Blouson de cuir noir et bonnet de l’ONG Sea Shepherd enfoncé sur la tête, Eliott donne de la voix. « Ce matin, on est arrivé assez tôt devant notre lycée avec des banderoles et un mégaphone. On a expliqué aux autres la situation et on leur a proposé de rejoindre la manifestation. »
Accompagnés par un groupe d’étudiants, ils se sont ensuite rendus symboliquement devant le Palais universitaire de Strasbourg avant de rejoindre l’ensemble des manifestants, à 10 heures, place de la République.
Les étudiants et lycéens manifestants se sont rassemblés devant le Palais universitaire et devraient arriver d’une minute à l’autre.

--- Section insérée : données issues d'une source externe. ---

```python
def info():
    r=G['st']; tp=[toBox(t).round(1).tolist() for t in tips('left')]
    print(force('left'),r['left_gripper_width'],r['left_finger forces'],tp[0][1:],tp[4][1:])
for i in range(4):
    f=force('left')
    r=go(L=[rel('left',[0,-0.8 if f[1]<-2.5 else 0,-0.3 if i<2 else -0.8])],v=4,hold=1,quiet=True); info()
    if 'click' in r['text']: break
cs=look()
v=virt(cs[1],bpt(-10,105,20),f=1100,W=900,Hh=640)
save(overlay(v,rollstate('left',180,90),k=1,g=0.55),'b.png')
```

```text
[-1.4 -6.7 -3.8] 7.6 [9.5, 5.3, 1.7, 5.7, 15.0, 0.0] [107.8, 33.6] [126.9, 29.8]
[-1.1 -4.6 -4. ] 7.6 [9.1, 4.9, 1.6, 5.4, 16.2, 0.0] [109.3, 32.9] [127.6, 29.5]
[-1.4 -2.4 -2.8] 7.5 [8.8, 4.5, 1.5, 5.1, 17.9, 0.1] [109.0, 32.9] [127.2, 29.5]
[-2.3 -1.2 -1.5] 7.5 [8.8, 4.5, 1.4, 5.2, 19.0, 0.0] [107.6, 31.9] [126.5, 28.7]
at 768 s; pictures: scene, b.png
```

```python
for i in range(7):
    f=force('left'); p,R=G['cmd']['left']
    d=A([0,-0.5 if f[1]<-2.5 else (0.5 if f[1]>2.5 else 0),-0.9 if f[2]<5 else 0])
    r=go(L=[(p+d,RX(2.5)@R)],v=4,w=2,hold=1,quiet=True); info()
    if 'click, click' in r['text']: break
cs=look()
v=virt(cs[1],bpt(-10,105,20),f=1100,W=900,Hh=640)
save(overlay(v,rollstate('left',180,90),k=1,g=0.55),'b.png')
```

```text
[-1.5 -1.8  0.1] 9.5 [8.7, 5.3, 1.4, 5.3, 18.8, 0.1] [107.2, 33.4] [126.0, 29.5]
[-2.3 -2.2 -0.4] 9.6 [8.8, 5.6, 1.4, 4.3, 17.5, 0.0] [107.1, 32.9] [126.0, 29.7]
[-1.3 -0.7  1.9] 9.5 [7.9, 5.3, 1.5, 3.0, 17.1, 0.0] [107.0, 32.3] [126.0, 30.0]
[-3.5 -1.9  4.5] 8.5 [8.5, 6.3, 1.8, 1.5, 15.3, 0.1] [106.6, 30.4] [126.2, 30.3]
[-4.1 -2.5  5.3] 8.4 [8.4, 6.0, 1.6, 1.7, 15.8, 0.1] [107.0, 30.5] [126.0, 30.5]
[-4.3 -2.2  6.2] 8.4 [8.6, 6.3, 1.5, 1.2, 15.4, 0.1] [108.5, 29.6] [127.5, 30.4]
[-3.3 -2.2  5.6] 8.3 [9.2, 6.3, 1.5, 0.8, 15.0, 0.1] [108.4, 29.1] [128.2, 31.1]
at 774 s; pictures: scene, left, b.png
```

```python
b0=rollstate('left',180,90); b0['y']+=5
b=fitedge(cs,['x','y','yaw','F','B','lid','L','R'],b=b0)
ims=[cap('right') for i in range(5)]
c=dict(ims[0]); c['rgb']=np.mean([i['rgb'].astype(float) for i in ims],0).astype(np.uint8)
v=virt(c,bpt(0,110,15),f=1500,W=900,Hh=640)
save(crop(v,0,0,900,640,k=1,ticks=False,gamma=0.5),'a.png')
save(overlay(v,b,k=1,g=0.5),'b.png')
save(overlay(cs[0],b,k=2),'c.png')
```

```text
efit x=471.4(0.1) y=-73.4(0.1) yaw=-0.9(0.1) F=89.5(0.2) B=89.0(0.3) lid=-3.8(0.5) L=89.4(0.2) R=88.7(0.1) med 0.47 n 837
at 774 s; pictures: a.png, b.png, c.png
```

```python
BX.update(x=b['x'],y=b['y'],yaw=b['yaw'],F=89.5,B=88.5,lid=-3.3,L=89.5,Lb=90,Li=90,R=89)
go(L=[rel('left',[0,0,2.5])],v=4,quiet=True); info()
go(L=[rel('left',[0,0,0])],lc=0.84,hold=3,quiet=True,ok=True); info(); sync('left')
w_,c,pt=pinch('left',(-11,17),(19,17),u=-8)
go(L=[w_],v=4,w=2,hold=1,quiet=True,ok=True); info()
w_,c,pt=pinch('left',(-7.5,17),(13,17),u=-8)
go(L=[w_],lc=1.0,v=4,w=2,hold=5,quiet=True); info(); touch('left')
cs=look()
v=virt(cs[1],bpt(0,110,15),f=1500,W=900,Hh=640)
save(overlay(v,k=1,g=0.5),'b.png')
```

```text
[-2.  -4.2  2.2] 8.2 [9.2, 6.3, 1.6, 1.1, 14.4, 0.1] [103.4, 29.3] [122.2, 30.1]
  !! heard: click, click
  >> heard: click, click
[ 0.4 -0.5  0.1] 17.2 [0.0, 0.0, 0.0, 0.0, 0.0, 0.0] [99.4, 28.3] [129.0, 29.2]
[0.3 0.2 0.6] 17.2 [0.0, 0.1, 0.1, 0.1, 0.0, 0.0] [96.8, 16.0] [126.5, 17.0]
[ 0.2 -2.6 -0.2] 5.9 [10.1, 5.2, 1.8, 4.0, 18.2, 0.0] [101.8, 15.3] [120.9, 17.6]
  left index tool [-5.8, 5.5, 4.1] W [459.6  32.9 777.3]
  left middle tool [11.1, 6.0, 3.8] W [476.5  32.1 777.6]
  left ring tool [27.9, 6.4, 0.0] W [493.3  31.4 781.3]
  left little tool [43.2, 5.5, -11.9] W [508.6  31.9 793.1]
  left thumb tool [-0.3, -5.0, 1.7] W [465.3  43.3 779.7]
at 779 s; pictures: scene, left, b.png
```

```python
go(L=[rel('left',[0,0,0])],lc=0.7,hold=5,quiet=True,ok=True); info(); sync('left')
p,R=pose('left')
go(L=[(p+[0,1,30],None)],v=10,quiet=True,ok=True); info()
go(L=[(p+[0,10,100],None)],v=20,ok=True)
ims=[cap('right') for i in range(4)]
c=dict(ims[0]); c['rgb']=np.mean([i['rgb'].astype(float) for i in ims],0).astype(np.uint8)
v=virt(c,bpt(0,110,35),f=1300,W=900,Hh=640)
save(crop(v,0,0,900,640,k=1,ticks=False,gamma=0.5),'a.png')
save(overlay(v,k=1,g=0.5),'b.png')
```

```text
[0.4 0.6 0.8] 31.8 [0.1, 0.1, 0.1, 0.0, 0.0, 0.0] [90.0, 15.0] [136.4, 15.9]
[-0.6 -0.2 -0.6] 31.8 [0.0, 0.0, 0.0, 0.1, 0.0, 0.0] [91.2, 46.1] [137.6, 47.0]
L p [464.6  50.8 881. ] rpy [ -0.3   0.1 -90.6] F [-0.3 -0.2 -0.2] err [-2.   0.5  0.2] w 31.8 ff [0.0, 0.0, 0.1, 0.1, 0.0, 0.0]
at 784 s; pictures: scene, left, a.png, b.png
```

— Juliette Mariage (@juliettemrg) 5 février 2019
Eliott et ses camarades protestent avant tout contre la réforme du baccalauréat. Elle instaure le contrôle continu sous forme d’examens réguliers dans les matières qui ne sont pas évaluées par une épreuve finale. « Mais les sujets des épreuves de contrôle continu seront choisis directement par les établissements, précise Eliott. Tout le monde ne sera pas interrogé de la même façon ! »
Aux yeux du jeune de 18 ans, cela augmenterait les inégalités entre les élèves. Chaque lycée aurait ses épreuves avec une manière de noter particulière : un risque de donner plus de valeur à un baccalauréat qu’à un autre selon Eliott. « Ça va créer un bac local, et non plus national. Les épreuves doivent rester les mêmes pour tous ! » La plateforme Parcoursup est également dans le viseur du lycéen. « C’est de la sélection, ce n’est pas égalitaire et transparent ! »
Fils d’une éducatrice spécialisée et d’un commercial, « de gauche, un des seuls », s’amuse Eliott, le lycéen avoue se sentir favorisé. « Mais s’il y a des inégalités entre les lycéens, on est tous affectés », souligne-t-il. Enfin, il dénonce fermement le nombre d’élèves par classe.